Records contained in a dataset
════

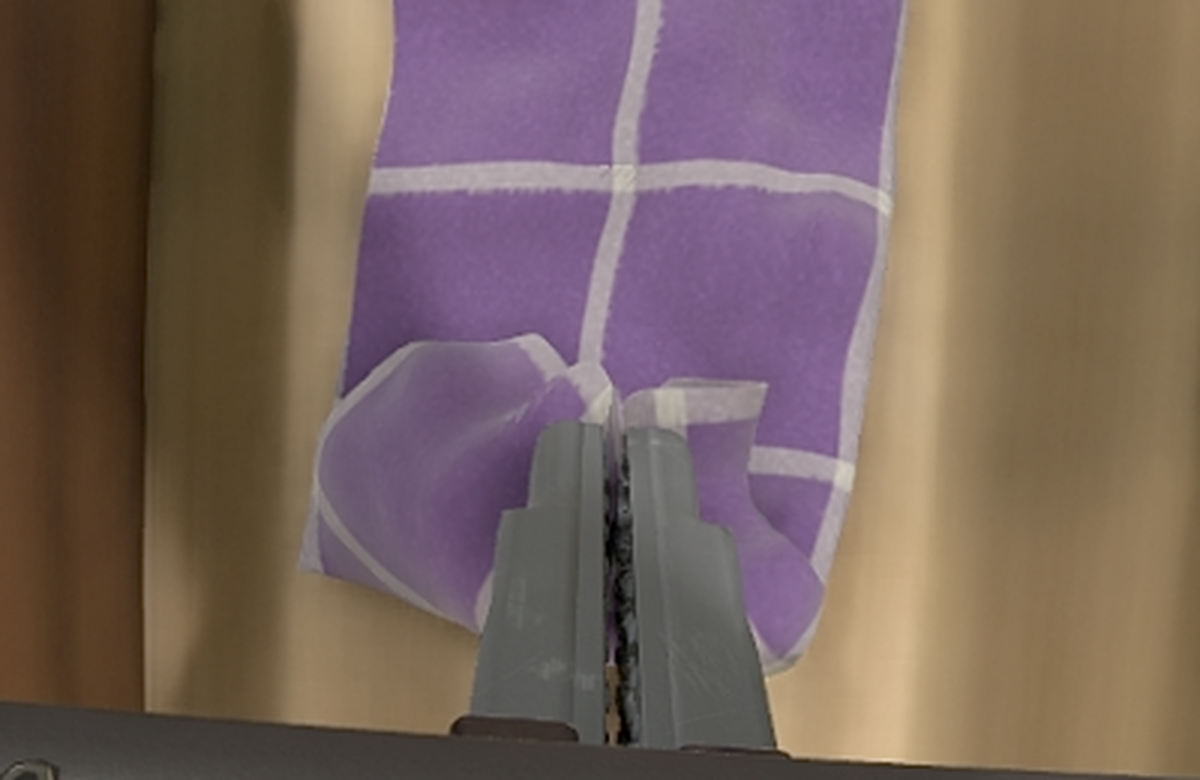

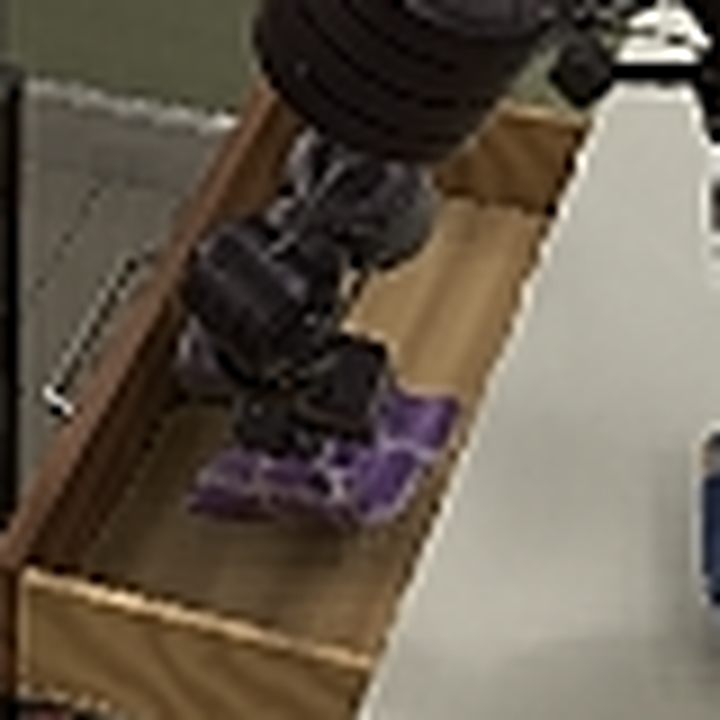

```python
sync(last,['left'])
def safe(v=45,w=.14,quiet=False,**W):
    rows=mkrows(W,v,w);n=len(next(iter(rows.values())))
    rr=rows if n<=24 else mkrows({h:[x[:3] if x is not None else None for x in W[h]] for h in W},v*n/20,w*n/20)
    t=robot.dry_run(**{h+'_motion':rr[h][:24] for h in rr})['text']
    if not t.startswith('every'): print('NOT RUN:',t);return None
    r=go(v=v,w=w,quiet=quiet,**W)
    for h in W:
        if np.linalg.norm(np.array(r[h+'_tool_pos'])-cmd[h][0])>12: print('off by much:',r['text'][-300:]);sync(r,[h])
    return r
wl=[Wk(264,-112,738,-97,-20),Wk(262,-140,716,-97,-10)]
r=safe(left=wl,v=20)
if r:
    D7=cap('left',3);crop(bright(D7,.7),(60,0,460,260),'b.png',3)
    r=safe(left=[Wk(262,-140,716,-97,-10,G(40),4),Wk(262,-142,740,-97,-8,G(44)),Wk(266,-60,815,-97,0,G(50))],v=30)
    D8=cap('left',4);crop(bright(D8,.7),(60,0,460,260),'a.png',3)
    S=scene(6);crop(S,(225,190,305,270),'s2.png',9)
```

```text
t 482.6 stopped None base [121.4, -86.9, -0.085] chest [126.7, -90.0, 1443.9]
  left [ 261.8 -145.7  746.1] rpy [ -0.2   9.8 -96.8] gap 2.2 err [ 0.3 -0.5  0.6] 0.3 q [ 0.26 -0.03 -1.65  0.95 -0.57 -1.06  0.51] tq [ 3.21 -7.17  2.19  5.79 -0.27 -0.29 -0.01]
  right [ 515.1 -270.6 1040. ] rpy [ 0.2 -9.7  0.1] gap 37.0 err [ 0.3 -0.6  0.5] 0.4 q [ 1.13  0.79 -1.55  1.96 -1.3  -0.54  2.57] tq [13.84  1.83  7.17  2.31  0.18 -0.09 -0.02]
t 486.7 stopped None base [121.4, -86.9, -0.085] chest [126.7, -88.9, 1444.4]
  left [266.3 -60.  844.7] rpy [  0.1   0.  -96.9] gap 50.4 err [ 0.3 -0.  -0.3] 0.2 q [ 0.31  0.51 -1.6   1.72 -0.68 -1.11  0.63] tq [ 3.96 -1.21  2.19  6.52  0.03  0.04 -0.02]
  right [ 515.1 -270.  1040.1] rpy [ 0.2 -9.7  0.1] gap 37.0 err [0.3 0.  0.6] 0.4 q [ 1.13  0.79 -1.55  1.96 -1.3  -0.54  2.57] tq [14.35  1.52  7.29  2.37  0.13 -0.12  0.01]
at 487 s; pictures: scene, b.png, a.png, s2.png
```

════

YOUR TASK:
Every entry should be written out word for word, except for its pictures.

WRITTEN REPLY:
```python
sync(last,['left'])
def safe(v=45,w=.14,quiet=False,**W):
    rows=mkrows(W,v,w);n=len(next(iter(rows.values())))
    rr=rows if n<=24 else mkrows({h:[x[:3] if x is not None else None for x in W[h]] for h in W},v*n/20,w*n/20)
    t=robot.dry_run(**{h+'_motion':rr[h][:24] for h in rr})['text']
    if not t.startswith('every'): print('NOT RUN:',t);return None
    r=go(v=v,w=w,quiet=quiet,**W)
    for h in W:
        if np.linalg.norm(np.array(r[h+'_tool_pos'])-cmd[h][0])>12: print('off by much:',r['text'][-300:]);sync(r,[h])
    return r
wl=[Wk(264,-112,738,-97,-20),Wk(262,-140,716,-97,-10)]
r=safe(left=wl,v=20)
if r:
    D7=cap('left',3);crop(bright(D7,.7),(60,0,460,260),'b.png',3)
    r=safe(left=[Wk(262,-140,716,-97,-10,G(40),4),Wk(262,-142,740,-97,-8,G(44)),Wk(266,-60,815,-97,0,G(50))],v=30)
    D8=cap('left',4);crop(bright(D8,.7),(60,0,460,260),'a.png',3)
    S=scene(6);crop(S,(225,190,305,270),'s2.png',9)
```

```text
t 482.6 stopped None base [121.4, -86.9, -0.085] chest [126.7, -90.0, 1443.9]
  left [ 261.8 -145.7  746.1] rpy [ -0.2   9.8 -96.8] gap 2.2 err [ 0.3 -0.5  0.6] 0.3 q [ 0.26 -0.03 -1.65  0.95 -0.57 -1.06  0.51] tq [ 3.21 -7.17  2.19  5.79 -0.27 -0.29 -0.01]
  right [ 515.1 -270.6 1040. ] rpy [ 0.2 -9.7  0.1] gap 37.0 err [ 0.3 -0.6  0.5] 0.4 q [ 1.13  0.79 -1.55  1.96 -1.3  -0.54  2.57] tq [13.84  1.83  7.17  2.31  0.18 -0.09 -0.02]
t 486.7 stopped None base [121.4, -86.9, -0.085] chest [126.7, -88.9, 1444.4]
  left [266.3 -60.  844.7] rpy [  0.1   0.  -96.9] gap 50.4 err [ 0.3 -0.  -0.3] 0.2 q [ 0.31  0.51 -1.6   1.72 -0.68 -1.11  0.63] tq [ 3.96 -1.21  2.19  6.52  0.03  0.04 -0.02]
  right [ 515.1 -270.  1040.1] rpy [ 0.2 -9.7  0.1] gap 37.0 err [0.3 0.  0.6] 0.4 q [ 1.13  0.79 -1.55  1.96 -1.3  -0.54  2.57] tq [14.35  1.52  7.29  2.37  0.13 -0.12  0.01]
at 487 s; pictures: scene, b.png, a.png, s2.png
```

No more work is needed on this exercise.